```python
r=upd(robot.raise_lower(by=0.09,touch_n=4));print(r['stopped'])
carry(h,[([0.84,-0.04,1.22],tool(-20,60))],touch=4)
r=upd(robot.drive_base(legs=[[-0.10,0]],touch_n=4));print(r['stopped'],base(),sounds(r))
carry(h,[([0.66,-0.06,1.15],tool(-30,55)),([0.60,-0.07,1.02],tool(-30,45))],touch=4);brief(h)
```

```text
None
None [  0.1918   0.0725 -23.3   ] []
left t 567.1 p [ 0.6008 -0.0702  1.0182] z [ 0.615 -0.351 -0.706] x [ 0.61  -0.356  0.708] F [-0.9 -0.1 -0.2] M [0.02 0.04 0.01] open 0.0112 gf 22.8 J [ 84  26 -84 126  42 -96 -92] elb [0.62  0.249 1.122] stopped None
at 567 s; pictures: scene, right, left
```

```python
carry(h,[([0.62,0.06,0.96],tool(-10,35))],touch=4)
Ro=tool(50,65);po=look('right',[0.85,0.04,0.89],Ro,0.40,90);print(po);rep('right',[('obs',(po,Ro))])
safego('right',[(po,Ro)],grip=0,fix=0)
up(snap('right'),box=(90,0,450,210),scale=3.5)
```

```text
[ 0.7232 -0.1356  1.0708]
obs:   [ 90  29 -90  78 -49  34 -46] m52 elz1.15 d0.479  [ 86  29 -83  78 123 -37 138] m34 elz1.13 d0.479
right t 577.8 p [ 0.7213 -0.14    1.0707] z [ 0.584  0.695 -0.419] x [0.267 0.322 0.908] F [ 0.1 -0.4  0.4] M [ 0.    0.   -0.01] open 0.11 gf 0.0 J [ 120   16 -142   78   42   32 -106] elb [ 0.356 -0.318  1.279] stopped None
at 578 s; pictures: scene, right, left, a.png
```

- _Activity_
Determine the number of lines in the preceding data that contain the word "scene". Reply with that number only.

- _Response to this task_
2